We often get asked by newbie investors what the Official Cash Rate is and how it affects property investors.  

Leaving the nitty-gritty details to the real experts, the Official Cash Rate (“the OCR”) can largely be explained thus: 

One of the key functions of The Reserve Bank Of New Zealand (“RBNZ”) is to manage a sound a dynamic economy focusing one three key fundamentals: sustainable growth, stable prices, and full employment.

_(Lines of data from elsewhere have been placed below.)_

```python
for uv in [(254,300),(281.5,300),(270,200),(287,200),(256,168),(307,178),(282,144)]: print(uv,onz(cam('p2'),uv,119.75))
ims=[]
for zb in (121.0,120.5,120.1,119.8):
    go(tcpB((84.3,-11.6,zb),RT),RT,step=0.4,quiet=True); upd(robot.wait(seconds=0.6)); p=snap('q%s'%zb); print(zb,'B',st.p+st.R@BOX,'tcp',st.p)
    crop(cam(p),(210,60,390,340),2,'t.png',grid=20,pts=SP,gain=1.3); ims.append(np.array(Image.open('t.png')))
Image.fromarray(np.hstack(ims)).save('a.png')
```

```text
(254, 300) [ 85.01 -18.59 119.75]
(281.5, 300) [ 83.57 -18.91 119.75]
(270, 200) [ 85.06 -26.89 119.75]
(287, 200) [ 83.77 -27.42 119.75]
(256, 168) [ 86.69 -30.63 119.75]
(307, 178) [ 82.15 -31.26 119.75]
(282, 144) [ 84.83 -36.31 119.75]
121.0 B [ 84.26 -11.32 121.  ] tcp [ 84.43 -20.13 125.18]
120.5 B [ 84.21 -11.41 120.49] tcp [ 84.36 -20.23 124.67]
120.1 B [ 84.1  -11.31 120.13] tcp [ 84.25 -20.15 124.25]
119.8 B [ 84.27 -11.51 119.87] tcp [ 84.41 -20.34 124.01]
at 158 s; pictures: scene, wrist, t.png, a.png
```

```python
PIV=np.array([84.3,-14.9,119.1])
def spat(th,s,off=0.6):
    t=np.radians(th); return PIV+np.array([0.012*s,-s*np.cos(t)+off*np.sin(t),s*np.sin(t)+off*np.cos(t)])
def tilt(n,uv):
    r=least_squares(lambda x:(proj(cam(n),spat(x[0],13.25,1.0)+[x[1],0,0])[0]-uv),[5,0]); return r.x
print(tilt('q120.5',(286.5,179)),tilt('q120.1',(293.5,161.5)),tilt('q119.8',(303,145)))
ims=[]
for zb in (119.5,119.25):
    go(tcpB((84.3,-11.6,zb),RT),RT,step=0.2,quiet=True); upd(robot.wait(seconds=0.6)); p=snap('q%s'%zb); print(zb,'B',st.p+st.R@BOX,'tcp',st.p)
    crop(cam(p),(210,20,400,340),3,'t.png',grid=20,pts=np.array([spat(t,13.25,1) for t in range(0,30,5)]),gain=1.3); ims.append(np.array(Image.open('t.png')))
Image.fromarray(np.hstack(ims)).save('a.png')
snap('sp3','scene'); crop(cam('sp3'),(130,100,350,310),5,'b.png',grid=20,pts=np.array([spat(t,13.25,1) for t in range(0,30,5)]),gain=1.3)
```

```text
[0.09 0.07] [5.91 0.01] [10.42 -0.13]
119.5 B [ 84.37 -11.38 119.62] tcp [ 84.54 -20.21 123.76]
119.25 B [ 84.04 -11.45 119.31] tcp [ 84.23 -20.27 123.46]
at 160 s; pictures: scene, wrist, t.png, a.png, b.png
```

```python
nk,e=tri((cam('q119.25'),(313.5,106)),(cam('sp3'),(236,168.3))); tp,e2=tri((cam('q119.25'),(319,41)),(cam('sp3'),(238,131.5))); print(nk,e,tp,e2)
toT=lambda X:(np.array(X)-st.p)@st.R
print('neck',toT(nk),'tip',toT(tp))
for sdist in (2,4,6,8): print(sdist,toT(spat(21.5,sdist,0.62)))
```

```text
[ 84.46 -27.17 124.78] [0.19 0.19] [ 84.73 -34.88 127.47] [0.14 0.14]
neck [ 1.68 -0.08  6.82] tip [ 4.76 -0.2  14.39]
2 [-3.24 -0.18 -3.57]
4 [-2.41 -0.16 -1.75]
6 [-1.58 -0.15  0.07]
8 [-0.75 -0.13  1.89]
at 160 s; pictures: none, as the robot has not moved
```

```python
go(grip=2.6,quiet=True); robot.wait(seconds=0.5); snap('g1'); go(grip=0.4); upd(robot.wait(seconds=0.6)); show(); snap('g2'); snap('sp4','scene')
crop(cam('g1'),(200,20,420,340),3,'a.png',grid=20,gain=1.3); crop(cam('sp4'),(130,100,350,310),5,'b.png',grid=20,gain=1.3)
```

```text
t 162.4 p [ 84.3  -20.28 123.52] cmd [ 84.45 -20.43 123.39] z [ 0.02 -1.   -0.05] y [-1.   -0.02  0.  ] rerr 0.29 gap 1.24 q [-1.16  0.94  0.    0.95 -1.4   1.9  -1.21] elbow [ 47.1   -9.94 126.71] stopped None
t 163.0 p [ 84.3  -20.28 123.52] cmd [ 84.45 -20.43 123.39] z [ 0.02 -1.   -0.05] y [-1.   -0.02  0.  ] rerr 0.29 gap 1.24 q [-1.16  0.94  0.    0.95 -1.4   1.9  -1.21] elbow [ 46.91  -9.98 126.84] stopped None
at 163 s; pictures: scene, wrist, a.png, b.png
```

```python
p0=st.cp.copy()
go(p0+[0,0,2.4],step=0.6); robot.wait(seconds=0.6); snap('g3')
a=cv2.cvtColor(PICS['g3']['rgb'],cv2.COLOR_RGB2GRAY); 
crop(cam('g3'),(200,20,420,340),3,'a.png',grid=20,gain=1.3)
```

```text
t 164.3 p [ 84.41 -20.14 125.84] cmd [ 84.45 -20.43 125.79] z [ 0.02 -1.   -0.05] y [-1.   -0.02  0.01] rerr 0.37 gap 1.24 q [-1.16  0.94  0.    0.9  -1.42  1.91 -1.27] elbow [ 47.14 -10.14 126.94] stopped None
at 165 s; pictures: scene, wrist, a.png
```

For eight times a year, the RBNZ monitors these performance fundamentals by adjusting the OCR.  Primarily  to influence inflation, the OCR is also used to stimulate or cool the economy.  

When RBNZ lowers the OCR, Kiwi banks are encouraged to lower their interest rates on mortgages and loans in order to encourage lending.  Borrowing money becoming cheaper therefore spending and investment will increase.  There is also more money in the economy which has an effect of driving up prices.  

When RBNZ puts up the OCR, the reverse happens.  Higher mortgage, loan AND saving rates means that people are encourage to lower spending and increase saving therefore driving prices down and easing inflation.  When interest rates go up, overseas investors will be more likely to buy NZ dollars or invest here causing an initial rise in the exchange rate.  However, over time, the increase in interest rate can lower economic growth making Kiwi-Land a less attractive option for offshore investors. 

The main role of the RBNZ is to keep prices stable through inflation targeting.  The current target is to keep inflation between 1-3%.  The RBNZ is constantly gathering information about the economy and uses OCR to manage inflation. 

For us everyday folks the OCR is relevant insofar as the higher the interest rate the more conservative we have to be with our spending and the lower the interest rate the easier it is for property investors to expand our portfolios.